However, analcime quantity in tephrites is nearly half of a rock in Khojavend trough (Azerbaijan). In this case studied rock corresponds to analcimite. Rocks of intrusive facies can be characterized by complete crystalline structure. In some cases porphyric diversities are found. It is noteworthy melano -, meso – and leucocratic rocks diversities are found here as well. In melanocratic teschenites olivine and clinopyroxene associations of mine­rals are prevailing signi­ficantly and form teschenite-clinopyroxenite and clinopyro­xene differentiates. By increase of potas­sium feldspar leucocratic teschenites gradually transform into monzoteschenite and in some cases into sienite.

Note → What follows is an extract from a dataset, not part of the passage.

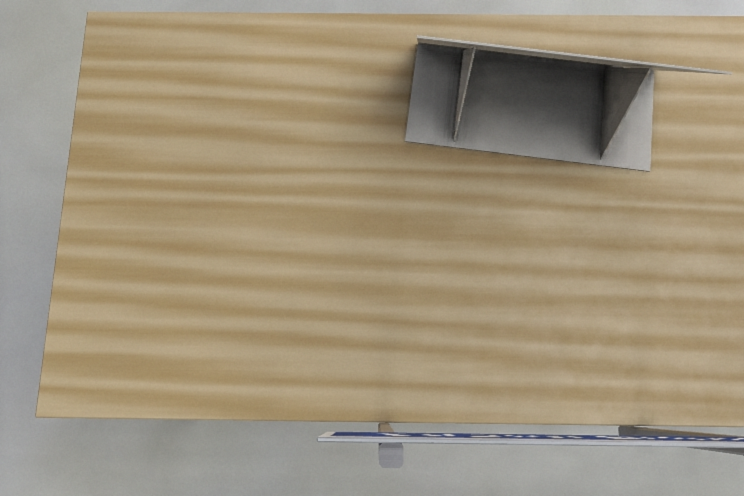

Essexite-trachybasalt association of rocks has the more areal development in Khojavend trough (Mamedov at el., 2009) and in North TransBaikal (Kazimirovsky, 2001). Eocene teschenite-tephrites and essexite-trachybasalt associations of rocks are relatively less deve­loped. They can be found in Talysh and in Greater Caucasus (Borsuk, 1979). Miocene teschenite-tephrite and sienite-trachyte associations of rocks are defined in Lesser Caucasus and on Comandor islands.

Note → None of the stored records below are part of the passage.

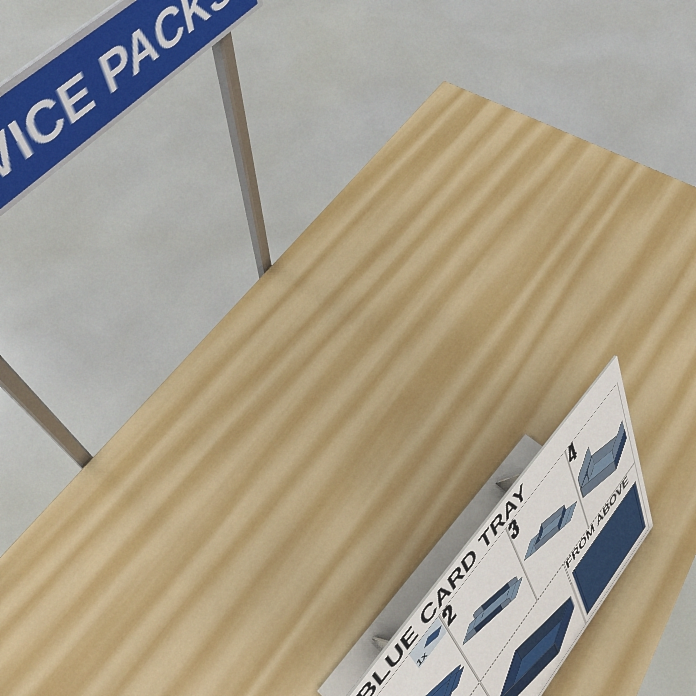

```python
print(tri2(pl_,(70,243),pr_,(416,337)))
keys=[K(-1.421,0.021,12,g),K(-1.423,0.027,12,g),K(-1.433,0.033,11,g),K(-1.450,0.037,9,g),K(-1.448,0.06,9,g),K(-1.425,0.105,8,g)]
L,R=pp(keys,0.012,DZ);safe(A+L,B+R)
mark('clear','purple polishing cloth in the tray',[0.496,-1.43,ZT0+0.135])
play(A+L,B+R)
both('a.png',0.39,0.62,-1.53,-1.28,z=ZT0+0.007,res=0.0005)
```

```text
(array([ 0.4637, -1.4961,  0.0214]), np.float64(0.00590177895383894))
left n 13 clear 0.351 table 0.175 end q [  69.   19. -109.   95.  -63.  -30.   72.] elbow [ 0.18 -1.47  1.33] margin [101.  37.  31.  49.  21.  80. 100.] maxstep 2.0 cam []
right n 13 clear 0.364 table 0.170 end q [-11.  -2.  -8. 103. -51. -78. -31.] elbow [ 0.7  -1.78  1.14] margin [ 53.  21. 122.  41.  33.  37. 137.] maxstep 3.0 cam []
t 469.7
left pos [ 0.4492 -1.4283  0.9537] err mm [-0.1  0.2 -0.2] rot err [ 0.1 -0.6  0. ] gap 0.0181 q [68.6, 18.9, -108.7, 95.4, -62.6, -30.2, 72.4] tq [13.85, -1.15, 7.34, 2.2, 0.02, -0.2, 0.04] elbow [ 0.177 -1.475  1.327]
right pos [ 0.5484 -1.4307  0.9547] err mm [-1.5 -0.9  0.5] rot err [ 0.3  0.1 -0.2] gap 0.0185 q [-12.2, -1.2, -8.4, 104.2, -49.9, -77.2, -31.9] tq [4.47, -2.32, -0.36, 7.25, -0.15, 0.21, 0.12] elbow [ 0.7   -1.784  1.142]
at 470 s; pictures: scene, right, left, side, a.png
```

So, on the base of geological-petrological, mineralogical-geochemical materials one can state that ini­tial melting for studied associations of rocks was subalkaline picrite melting. Evolution of initial mel­ting was subjected to riftogenic structure. Melting differentiation occurred in intrusive chamber and in different-level intermediate focuses. Availability of water (analcime) and hydroxyl (mica, kaersutite, barkevikite) minerals in rocks com­po­sition, studied associations of rocks show that crystallization of subalkaline picrite melting in inter­me­diate focuses and in intrusive chamber was accompanid by water fluid. In this case impregnations of high aluminous titaniferous magnetite crystallized jointly with impregnations of titaniferous salite in tephrites.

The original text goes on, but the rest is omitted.